To the extent permitted by the law, the Seller’s liability in respect of any defect in or failure of the Goods supplied, or for any loss, injury or damage attributable thereto, is limited to making good by replacement or repair defects which, under proper use, appear therein and arise solely from faulty design, materials or workmanship, within a period of 12 calendar months after the original Goods have been first dispatched from our works, at the termination of which period all liability on the Seller’s part ceases. Such defective parts shall be promptly returned free to the Seller’s works, unless otherwise arranged. The repaired or new parts will be delivered free of charge to the point of dispatch stated in out quotation. Any labour costs involved in refitting, if this is required, will be chargeable to the Buyer. In the case of Goods not of the Seller’s manufacture, the Buyer is entitled only to such benefits as the Seller may receive under any guarantee given to it in respect thereof.

16. NON-WARRANTY REPAIRS

(a) This condition applies where repairs are carried out to Goods outside the terms of Condition 15. (b) Condition 15 shall not apply. The repairs shall be carried out with all reasonable skill and care but no warranty is given that the Goods will, as a result, function for any period unless expressly stated in the Special Conditions. (c) The Buyer shall pay for such repairs as set out in the Special Conditions. (d) The Seller shall notwithstanding any other Condition or Special Condition, be entitled to retain possession of the Goods until payment has been made in full. (e) In this Condition risk of loss or damage to the Goods shall be borne by the Buyer except for the time when the Goods are on the Seller’s premises when such risk of loss or damage shall be borne by the Seller.

17. PATENTS

The Seller knows of no proved infringement of third party rights in the Goods by way of patent registered design mark or trade name copyright or other intellectual property rights but the Goods are sold subject to any such rights as may exist.

18. ACCESS

Where the Seller is to carry out work or operations upon the Buyer’s premises or other premises at the direction of the Buyer, the Buyer must ensure that the premises and any machinery involved and all other arrangements affecting the work or operations are ready by the time scheduled for the Seller to enter upon the premises to commence such work or operations and the Buyer undertakes that there will be no delay to the works or operations caused directly or indirectly by the premises or machinery or arrangements of the state and condition thereof. If Notwithstanding the above delay occurs the Buyer shall pay to the Seller any costs incurred.

19. CONFIDENTIALITY

Any information which the Seller discloses relating to the Goods, documentation, drawings, emails, employees and officers which is not in the public domain at the time of disclosure shall be confidential and shall not (save with the prior written consent of the Seller) be disclosed to any third party or used by the Buyer to enable the Buyer to manufacture the Goods or use the information without the written consent of the company or its officers. Proprietary or confidential information disclosed for supply of any Materials must not be used or disclosed by the recipient other than for the express purpose for which it was disclosed.

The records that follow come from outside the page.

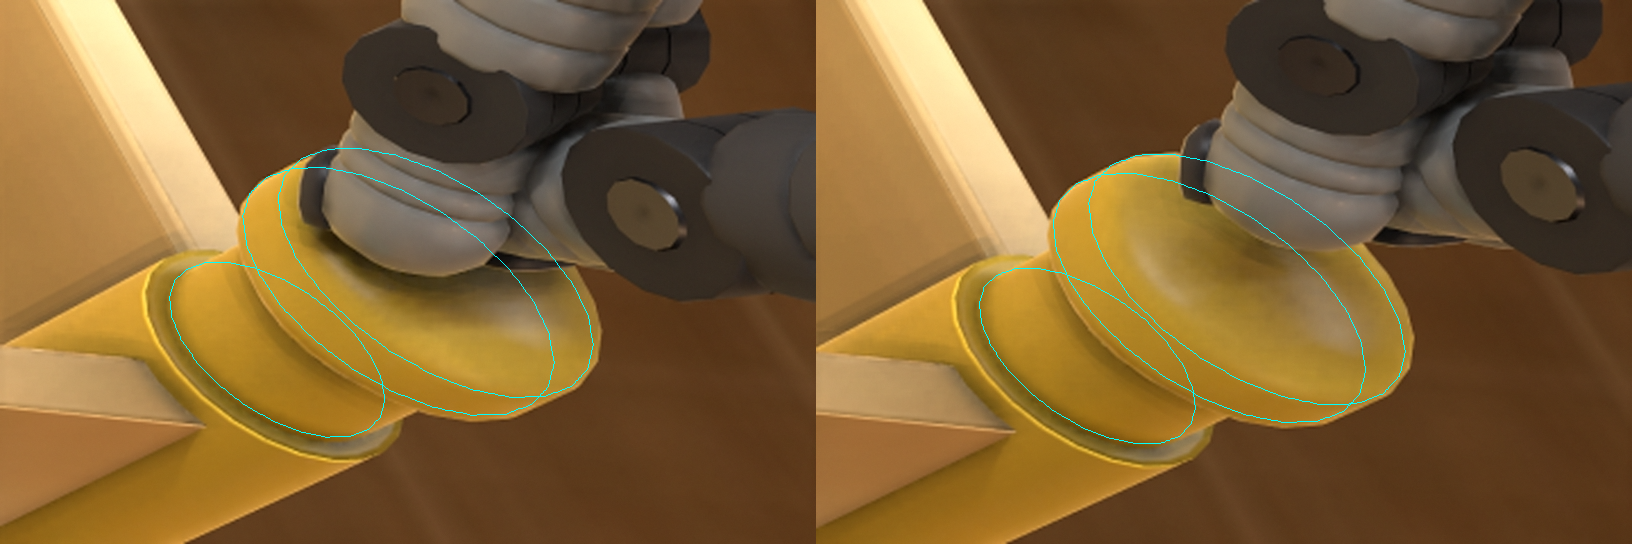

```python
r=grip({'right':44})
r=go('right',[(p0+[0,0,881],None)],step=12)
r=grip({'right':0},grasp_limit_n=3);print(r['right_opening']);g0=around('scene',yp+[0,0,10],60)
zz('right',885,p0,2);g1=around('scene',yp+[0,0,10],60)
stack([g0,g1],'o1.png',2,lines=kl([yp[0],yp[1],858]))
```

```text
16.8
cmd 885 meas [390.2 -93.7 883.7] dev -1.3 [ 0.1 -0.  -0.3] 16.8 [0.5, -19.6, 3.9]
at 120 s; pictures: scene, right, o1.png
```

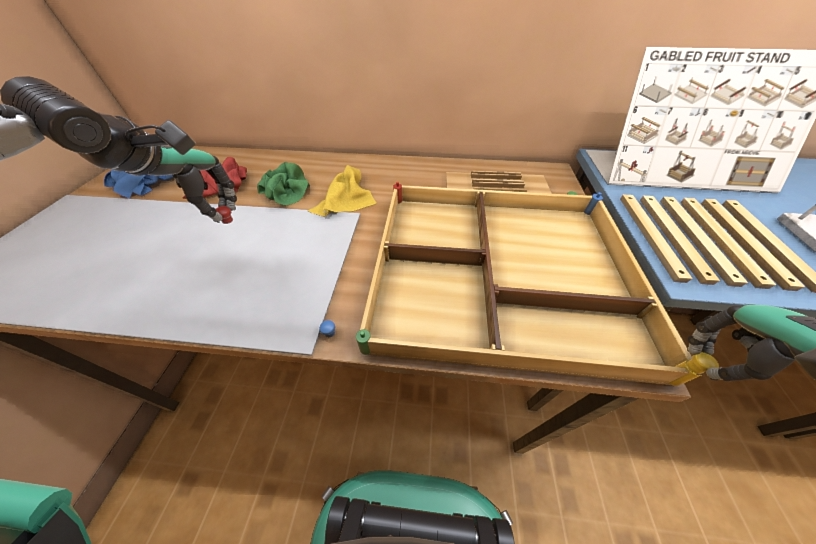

20. GOVERNING LAW & JURISTRICTION

The sale of the Materials and all contracts related thereto are governed by the laws of Ontario and the laws of Canada applicable therein. The federal or state courts located in Ontario, Canada shall have jurisdiction to hear any dispute.

21. NOTICES

All notices required to be served by one party upon the other may be served on the other at its normal trading address. All such notices may be served by first class pre-paid letter or email and (in the absence of proof of earlier receipt) shall be deemed to be served in the case of a letter 5 working days after the proof of dispatch or porting and in the case of email transfer at 9 am in the business day of the recipient party next following its dispatch and legible receipt.

22. WAIVER AND SEVERANCE

(a) Any indulgence granted by the Seller to the Buyer and any failure by the Seller to insist upon strict performance of these terms and conditions shall not be deemed to be a waiver of any of this Seller’s right or remedies nor be deemed a waiver of any subsequent default by the Buyer. (b) The invalidity in whole or in part of any clause in these terms and conditions shall not affect the validity of the remainder of such clause or these terms and conditions.

23. ASSIGNMENT

The Agreement is not assignable by the Buyer without the written consent of the Seller.

24. ACCEPTANCE

The Buyer Accepts all terms and conditions and enters into contract with the Seller on payment of the goods to the nominated bank account.

25. ARBITRATION

If at any time any question, dispute or difference whatsoever shall arise, in relation to or in connection with any contract for Goods either party may give to the other notice in writing of the existence of such question, dispute or difference, and the same shall be referred to the arbitration of a person to be mutually agreed upon, or failing agreement, of some person appointed by UK Arbitration office. The submission shall be deemed to be a submission to arbitration within the meaning of the UK Arbitration Acts or any statutory modification or re-enactment thereof for the time being in force..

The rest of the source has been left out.